"Я буду здесь, на солнце и в тени" - читать интересную книгу автора (Крахт Кристиан)

I

Была первая ночь без отдаленной артиллерийской канонады, стояла тишина. Собака спала на каменном полу, и я слышал ее прерывистое дыхание. Она дергала лапами, иногда ей снилось что-то собачье-хорошее. Я лежал в серой шерстяной ночной рубашке на деревянной кровати, давил блох и других насекомых, бегавших по моему телу, и курил. Простыни были грязными, а подушка засалена и воняла так, что спать было невозможно.


Утром, еще до рассвета, мне принесли чай, горячий крепкий черный чай без сахара. Пока я его пил, мой денщик, парень монголоидного типа, помог мне надеть сапоги, а затем обмотал мои икры войлочной лентой. Собака сидела под дверью. Был конец зимы, и в комнате стоял звенящий холод; в последнюю неделю снег шел, не переставая.

— Готово?

— Да, господин, — ответил денщик. — Ваша фуражка, господин. Морозно. Минус пятнадцать.

— Спасибо.

Одевшись и засунув свою записную книжку в карман пальто, я открыл дверь и вышел на улицу. Собаку я не стал брать с собой. Сегодня был день Бражинского.


Я был комиссаром партии в Ной-Берне[1] и носил на фуражке красно-белый значок. Наша 5-я армия неделю назад снова заняла этот город. От снега пахло железом. Он хрустел и скрипел под моими сапогами. Ледяная лужа разлетелась вдребезги. Подо льдом лежали вырванные страницы из какой-то немецкой книги, отдельные предложения можно было даже прочитать. С шумом захлопнулась деревянная дверь, когда я шел вниз по аллее. Взлетели испуганные вороны. Сверкающие голубые сосульки свалились с обвисших электрических проводов и разбились о землю. Повсюду лежали раздавленные ампулы из-под морфия. Начался рассвет. Теплее не стало.

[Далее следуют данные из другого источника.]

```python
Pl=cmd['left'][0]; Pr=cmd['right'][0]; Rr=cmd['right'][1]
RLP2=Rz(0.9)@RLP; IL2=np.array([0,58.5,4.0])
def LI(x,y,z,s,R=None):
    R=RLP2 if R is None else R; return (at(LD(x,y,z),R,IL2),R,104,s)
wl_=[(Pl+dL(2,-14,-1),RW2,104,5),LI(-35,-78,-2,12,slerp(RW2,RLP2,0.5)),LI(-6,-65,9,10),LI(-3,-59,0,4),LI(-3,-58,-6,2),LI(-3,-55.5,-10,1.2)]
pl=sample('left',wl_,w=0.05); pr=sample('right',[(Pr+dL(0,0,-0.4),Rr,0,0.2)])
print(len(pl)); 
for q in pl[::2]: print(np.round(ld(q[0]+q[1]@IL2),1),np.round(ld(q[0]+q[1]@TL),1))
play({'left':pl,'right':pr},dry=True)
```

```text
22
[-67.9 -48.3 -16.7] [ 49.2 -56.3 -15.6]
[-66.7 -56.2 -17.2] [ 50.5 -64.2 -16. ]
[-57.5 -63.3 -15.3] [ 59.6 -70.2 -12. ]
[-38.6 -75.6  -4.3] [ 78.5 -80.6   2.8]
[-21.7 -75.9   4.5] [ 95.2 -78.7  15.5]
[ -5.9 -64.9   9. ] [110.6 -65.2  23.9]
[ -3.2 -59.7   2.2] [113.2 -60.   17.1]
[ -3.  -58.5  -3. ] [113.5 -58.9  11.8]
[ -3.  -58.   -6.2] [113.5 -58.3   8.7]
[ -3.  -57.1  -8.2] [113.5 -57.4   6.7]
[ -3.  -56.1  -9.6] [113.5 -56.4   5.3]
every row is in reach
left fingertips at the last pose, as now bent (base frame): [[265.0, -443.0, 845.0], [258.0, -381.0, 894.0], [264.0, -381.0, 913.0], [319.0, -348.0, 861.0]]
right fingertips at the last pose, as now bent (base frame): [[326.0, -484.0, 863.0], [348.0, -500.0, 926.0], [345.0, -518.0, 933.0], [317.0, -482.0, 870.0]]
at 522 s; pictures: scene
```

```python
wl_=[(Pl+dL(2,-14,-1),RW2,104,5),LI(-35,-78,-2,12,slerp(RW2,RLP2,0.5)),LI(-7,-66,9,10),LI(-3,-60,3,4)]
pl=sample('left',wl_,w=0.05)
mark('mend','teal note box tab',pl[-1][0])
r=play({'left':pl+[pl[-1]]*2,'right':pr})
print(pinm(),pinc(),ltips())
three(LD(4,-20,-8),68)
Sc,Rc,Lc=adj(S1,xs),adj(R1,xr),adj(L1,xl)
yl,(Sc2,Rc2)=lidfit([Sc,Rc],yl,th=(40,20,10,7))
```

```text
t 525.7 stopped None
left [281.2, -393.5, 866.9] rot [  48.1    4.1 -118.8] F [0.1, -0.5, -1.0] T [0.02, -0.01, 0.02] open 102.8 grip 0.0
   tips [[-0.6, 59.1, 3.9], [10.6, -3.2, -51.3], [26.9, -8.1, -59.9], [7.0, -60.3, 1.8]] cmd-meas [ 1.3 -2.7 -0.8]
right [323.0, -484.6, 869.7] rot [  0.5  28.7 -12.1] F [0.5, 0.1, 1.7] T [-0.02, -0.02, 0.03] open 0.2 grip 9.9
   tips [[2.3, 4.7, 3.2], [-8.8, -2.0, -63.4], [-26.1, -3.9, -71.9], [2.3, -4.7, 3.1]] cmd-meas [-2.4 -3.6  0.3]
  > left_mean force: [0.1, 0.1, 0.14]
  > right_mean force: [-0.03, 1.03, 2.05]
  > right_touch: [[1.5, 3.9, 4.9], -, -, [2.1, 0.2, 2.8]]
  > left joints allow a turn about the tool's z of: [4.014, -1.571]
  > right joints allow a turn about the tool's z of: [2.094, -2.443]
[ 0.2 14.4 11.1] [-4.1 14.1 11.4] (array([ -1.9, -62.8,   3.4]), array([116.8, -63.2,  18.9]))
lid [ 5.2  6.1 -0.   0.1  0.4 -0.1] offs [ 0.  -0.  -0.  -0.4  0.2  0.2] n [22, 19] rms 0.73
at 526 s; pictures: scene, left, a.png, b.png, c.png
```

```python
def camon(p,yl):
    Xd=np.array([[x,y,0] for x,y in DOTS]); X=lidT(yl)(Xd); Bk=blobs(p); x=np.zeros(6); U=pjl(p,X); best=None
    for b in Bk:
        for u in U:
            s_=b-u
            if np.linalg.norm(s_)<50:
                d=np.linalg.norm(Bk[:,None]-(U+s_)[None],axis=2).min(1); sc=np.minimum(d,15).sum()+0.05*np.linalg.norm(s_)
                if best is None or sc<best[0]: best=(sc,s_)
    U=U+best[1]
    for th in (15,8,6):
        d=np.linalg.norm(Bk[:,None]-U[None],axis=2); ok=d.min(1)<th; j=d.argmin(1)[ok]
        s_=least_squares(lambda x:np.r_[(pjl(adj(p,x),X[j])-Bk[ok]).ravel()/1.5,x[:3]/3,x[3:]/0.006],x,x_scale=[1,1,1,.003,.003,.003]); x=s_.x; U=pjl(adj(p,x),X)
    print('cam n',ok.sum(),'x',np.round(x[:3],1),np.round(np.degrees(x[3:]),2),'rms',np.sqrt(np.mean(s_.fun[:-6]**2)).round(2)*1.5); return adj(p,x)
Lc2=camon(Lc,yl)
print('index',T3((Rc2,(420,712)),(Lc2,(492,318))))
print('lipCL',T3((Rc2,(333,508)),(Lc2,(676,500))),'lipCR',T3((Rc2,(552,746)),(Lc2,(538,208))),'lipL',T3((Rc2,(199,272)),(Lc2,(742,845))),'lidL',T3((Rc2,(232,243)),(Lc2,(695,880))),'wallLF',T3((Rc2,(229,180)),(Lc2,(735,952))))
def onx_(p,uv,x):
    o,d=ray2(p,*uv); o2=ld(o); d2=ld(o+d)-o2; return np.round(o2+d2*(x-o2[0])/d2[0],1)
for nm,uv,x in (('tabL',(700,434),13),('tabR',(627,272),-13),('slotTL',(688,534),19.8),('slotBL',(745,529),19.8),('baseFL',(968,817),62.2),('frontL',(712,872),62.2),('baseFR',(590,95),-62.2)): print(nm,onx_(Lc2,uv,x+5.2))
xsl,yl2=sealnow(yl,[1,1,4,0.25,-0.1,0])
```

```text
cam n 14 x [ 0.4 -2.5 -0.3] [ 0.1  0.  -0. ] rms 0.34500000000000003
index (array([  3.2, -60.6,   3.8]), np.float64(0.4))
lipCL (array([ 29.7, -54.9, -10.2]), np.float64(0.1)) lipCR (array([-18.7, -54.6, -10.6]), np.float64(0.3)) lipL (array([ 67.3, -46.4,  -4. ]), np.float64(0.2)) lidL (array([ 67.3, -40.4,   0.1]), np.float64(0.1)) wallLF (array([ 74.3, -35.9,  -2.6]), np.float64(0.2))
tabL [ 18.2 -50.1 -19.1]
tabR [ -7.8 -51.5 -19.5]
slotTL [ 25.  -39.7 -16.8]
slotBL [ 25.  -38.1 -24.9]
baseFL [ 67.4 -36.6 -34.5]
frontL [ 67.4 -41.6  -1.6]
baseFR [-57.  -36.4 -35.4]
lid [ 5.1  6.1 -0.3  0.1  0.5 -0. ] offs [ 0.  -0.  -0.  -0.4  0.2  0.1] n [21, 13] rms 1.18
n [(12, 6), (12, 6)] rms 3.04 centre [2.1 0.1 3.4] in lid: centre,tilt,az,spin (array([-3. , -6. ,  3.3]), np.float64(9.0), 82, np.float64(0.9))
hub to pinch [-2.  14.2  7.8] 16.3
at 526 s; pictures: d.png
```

А как же все было летом, когда земля лежала мягким и рыхлым ковром? Но вспомнить это почему-то не получалось, как невозможно было вспомнить лица людей. Исчезли времена года, цикличность жизни, время словно застыло, никаких колебаний, лунных фаз, шел девяносто шестой год войны. Как же все это было прошлым летом, а позапрошлым? А что было в последнее полнолуние? Река времени все смыла из памяти. Хиндустанцы на Востоке говорят, что это — век Кали-Юги. Люди потеряли память. Война идет уже почти сто лет. Из тех, кто родился в мирные времена, в живых не осталось никого.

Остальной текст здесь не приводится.